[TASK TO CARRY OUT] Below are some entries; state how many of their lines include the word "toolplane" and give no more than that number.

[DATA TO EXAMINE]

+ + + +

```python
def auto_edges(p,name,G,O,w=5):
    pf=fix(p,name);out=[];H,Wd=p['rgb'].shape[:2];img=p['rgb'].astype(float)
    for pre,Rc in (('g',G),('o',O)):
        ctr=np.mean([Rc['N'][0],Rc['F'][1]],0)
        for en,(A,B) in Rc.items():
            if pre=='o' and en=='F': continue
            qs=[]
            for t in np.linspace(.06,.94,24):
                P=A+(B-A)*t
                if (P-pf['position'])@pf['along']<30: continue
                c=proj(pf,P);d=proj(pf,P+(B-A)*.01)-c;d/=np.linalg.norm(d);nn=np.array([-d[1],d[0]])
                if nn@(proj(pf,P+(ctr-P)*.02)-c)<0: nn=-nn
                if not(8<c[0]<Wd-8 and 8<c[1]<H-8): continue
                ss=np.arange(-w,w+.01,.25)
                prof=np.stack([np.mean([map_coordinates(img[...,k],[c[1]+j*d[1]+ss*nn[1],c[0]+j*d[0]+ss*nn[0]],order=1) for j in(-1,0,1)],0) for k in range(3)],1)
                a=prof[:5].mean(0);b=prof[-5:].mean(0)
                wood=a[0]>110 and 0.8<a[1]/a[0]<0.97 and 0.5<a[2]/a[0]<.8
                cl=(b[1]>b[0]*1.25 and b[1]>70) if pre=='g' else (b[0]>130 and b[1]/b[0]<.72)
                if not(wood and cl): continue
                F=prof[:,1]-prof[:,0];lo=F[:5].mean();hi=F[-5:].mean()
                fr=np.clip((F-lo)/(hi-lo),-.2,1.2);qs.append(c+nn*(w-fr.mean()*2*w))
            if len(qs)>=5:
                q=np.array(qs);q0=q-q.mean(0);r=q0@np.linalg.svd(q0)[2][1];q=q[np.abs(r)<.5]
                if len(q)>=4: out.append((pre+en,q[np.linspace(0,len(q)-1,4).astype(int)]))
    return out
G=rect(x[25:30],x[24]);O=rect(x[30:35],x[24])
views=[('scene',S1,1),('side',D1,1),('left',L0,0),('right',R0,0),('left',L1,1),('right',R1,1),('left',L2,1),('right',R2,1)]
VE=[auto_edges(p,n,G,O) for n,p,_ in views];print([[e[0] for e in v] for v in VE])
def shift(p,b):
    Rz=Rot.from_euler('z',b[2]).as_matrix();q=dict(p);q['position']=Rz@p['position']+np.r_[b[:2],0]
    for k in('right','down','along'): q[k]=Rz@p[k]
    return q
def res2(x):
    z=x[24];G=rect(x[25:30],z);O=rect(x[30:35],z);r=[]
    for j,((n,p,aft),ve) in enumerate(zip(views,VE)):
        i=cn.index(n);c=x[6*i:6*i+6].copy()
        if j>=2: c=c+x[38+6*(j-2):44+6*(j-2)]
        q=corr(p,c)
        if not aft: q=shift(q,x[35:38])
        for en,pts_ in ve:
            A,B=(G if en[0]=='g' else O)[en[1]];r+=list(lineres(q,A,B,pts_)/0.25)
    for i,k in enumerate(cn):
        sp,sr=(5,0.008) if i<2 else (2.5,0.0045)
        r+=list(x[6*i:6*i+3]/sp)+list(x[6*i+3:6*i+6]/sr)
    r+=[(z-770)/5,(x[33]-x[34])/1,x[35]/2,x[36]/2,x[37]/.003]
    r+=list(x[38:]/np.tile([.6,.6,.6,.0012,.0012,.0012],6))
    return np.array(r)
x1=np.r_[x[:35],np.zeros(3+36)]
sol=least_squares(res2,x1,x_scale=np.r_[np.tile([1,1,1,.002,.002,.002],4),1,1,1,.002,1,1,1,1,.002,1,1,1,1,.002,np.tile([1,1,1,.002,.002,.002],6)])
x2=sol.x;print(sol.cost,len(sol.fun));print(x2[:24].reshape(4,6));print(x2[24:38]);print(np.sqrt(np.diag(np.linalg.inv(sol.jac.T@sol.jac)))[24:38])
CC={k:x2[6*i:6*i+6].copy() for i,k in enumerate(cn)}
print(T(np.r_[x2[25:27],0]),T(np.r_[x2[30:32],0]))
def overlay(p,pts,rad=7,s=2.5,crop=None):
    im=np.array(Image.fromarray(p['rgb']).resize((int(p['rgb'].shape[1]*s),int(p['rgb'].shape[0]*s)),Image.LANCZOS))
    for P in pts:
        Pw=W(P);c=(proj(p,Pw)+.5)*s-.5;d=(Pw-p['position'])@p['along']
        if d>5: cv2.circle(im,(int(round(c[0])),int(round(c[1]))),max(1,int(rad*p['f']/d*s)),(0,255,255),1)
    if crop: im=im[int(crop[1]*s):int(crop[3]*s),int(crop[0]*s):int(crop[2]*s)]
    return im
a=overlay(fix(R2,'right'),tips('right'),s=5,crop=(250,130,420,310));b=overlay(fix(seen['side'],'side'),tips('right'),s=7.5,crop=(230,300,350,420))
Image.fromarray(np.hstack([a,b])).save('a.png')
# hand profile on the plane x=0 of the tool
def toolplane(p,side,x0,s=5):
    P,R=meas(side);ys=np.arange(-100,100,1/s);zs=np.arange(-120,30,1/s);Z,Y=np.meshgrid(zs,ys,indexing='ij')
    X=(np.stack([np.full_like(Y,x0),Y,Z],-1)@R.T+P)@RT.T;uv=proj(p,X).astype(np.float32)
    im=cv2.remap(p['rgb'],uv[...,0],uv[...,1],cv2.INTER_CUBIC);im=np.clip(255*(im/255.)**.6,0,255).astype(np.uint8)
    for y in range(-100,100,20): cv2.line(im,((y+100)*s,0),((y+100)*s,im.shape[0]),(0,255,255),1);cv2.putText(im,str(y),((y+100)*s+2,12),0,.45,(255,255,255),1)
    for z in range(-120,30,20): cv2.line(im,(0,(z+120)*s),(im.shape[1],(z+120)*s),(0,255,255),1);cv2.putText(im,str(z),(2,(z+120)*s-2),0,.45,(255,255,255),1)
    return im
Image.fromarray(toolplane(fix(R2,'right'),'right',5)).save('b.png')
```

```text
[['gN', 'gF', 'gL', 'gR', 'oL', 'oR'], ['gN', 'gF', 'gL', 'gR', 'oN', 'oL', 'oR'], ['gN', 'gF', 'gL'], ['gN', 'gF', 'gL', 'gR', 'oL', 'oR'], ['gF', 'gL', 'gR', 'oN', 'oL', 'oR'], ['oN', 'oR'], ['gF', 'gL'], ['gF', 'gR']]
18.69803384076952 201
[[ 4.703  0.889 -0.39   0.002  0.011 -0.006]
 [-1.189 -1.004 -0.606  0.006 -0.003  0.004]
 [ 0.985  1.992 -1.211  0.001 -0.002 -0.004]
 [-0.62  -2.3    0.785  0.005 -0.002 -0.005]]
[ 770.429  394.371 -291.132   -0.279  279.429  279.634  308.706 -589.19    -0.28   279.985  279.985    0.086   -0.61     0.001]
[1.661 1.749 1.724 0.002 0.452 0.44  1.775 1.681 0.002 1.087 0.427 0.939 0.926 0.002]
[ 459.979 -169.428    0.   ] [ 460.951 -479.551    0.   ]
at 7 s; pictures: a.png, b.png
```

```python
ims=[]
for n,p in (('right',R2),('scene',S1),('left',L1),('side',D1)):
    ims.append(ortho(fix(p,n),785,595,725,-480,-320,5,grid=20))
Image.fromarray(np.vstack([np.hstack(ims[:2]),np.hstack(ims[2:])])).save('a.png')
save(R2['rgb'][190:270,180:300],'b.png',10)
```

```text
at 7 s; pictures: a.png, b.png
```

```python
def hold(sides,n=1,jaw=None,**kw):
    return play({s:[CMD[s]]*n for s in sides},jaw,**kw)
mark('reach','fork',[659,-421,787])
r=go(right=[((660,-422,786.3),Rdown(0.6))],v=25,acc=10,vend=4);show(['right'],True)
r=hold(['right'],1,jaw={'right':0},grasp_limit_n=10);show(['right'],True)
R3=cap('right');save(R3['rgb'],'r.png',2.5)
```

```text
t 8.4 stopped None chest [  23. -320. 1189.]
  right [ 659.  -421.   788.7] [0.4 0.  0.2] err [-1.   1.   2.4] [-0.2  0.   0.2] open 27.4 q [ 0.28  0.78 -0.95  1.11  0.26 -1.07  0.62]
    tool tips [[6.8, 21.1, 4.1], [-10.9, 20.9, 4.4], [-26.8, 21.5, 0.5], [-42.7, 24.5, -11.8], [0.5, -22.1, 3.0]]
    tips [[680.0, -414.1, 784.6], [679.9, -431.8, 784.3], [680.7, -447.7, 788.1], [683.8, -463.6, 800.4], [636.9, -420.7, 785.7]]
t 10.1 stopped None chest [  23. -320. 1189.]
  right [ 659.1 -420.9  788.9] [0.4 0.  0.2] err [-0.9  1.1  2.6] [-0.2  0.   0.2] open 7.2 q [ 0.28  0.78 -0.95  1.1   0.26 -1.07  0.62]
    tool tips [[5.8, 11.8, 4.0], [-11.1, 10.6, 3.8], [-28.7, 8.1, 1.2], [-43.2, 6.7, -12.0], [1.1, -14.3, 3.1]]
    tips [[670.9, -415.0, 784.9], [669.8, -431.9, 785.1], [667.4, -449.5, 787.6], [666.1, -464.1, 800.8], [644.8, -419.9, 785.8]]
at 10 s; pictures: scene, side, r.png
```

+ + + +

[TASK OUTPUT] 2